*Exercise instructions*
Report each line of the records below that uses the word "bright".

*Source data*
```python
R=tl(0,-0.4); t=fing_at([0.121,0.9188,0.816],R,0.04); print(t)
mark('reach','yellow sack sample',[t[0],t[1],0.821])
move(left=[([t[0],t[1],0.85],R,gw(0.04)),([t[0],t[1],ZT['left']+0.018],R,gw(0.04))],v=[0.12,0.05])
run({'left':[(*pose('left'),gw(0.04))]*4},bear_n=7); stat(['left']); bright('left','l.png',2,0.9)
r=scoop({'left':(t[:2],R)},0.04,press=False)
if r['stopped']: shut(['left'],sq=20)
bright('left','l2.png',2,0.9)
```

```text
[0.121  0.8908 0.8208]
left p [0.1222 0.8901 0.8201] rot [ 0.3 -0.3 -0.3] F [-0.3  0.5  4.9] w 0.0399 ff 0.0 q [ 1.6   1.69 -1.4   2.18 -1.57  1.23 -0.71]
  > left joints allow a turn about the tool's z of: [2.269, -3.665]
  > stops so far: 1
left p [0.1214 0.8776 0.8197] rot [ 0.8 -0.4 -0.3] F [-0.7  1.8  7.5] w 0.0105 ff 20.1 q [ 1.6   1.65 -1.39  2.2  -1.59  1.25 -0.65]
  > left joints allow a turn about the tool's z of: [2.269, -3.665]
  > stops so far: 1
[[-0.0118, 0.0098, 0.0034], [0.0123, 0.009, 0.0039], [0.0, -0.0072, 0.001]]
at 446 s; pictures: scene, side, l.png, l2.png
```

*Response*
run({'left':[(*pose('left'),gw(0.04))]*4},bear_n=7); stat(['left']); bright('left','l.png',2,0.9)
bright('left','l2.png',2,0.9)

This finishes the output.